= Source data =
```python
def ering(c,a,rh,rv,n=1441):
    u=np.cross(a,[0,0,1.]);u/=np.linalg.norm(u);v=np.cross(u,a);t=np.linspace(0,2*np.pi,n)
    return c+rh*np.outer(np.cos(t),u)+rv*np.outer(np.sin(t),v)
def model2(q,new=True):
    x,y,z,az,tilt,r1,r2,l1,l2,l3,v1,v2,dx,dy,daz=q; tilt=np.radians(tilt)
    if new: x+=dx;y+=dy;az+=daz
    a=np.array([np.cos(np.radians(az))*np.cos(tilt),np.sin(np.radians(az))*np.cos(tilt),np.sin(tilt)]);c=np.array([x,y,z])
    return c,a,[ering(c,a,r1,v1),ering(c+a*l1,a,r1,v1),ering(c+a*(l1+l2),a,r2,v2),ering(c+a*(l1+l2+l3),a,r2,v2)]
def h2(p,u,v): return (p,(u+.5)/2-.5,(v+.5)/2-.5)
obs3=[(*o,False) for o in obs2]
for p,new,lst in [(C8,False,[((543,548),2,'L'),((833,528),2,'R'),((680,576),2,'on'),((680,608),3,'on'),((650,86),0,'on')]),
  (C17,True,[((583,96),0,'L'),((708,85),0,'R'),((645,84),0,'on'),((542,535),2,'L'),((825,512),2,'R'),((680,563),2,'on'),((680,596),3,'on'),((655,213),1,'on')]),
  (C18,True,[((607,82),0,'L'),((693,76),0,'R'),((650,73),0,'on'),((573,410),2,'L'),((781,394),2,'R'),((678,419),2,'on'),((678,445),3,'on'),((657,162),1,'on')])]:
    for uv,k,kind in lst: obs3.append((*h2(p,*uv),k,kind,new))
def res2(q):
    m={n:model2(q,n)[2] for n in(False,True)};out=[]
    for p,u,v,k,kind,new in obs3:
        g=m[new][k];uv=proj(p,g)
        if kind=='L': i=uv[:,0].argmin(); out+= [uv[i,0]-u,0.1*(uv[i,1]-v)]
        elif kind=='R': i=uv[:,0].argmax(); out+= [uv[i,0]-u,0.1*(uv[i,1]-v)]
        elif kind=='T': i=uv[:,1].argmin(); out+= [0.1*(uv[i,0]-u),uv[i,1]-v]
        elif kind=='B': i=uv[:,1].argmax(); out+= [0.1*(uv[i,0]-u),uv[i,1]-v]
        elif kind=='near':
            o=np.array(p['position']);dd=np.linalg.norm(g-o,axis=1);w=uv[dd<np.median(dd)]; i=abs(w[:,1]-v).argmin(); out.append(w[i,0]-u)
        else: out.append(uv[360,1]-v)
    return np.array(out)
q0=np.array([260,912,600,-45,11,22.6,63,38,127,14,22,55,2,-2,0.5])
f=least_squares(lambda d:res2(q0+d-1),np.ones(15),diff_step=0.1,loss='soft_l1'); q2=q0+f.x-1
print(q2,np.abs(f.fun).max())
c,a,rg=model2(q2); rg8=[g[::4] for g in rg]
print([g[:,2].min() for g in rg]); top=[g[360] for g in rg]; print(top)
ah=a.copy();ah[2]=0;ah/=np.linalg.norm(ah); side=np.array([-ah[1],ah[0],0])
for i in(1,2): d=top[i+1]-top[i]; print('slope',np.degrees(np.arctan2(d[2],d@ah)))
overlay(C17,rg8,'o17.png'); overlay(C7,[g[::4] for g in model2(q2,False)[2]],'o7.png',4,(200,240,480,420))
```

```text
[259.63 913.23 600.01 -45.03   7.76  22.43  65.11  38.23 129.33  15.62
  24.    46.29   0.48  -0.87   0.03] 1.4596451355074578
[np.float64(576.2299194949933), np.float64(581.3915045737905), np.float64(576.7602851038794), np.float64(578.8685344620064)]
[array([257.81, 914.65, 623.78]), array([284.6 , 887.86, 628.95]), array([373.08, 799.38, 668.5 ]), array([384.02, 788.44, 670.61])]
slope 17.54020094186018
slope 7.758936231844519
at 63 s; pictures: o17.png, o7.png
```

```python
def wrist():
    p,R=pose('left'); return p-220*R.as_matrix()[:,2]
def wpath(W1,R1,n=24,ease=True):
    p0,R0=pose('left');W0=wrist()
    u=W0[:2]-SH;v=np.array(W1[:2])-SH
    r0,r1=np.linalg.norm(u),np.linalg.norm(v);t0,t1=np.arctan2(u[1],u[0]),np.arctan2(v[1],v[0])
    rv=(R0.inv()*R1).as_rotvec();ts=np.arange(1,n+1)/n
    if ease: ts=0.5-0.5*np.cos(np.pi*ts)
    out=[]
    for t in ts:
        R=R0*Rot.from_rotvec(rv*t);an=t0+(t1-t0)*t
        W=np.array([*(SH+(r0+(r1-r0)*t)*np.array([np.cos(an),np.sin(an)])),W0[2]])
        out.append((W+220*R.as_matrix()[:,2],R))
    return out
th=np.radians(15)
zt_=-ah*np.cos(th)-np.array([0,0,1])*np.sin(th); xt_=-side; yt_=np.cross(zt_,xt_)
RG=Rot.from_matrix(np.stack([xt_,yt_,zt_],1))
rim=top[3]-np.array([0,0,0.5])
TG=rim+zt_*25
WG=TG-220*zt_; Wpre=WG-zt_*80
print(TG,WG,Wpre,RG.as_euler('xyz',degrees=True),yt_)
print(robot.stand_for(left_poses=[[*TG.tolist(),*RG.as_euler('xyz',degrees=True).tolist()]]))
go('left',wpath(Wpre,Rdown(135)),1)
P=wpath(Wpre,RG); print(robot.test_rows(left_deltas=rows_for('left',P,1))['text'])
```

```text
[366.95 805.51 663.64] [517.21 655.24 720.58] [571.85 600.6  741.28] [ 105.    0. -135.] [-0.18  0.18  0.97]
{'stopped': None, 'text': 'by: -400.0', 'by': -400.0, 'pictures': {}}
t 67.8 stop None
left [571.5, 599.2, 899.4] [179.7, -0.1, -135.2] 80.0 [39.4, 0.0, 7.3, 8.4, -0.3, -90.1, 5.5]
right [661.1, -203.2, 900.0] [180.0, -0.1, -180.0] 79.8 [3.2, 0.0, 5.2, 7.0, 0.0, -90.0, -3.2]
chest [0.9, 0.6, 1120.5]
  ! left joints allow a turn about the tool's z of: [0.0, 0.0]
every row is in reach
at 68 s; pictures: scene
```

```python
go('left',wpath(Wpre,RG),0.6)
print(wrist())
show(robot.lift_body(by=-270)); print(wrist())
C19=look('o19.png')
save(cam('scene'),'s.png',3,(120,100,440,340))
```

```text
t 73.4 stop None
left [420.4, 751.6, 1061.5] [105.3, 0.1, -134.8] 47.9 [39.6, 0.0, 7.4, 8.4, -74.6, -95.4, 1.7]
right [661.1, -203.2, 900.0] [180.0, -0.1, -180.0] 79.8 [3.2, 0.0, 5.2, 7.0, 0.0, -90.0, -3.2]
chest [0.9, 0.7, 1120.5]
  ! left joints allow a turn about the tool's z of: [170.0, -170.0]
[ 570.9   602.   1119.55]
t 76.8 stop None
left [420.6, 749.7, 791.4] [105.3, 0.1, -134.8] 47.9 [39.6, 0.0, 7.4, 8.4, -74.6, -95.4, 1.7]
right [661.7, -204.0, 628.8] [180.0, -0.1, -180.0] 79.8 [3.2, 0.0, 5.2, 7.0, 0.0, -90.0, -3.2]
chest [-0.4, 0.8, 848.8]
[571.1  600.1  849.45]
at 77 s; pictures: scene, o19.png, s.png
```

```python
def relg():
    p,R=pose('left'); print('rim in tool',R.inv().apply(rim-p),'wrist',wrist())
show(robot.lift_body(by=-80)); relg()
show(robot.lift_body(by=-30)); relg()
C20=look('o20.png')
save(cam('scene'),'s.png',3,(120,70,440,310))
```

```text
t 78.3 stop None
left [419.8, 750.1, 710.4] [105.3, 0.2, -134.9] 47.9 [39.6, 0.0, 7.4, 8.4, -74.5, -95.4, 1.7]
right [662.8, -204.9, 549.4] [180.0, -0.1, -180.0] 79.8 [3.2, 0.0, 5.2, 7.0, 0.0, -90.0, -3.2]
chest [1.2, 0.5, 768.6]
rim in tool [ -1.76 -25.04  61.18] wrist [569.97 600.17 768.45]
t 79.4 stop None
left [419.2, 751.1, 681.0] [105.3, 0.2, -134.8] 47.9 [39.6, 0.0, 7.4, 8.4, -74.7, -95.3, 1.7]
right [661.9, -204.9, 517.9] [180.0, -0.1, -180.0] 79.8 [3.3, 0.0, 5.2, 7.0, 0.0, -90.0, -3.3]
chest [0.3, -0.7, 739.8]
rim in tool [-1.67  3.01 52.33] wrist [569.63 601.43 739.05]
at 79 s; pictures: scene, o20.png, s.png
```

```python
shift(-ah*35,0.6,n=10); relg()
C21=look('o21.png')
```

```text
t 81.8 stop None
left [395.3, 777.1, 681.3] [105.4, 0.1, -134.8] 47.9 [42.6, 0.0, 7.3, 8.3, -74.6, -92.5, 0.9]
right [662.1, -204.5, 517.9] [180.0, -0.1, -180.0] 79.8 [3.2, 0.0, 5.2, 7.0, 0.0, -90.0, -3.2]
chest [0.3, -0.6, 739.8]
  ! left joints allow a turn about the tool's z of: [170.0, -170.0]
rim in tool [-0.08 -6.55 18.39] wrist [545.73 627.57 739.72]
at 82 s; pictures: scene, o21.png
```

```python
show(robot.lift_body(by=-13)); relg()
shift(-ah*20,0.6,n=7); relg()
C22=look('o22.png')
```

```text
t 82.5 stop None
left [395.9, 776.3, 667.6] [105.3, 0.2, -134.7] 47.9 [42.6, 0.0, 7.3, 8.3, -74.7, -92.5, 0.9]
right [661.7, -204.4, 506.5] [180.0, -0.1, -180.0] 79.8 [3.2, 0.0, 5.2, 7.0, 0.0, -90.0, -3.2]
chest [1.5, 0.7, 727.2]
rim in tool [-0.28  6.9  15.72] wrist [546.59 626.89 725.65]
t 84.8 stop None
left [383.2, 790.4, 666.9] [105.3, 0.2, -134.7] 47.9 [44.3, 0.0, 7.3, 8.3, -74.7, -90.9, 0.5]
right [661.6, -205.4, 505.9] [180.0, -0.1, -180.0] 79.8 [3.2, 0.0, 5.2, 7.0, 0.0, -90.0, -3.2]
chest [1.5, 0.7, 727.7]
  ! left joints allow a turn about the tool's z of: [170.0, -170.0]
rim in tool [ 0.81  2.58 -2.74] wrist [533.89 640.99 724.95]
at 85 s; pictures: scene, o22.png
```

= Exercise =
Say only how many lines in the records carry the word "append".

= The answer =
4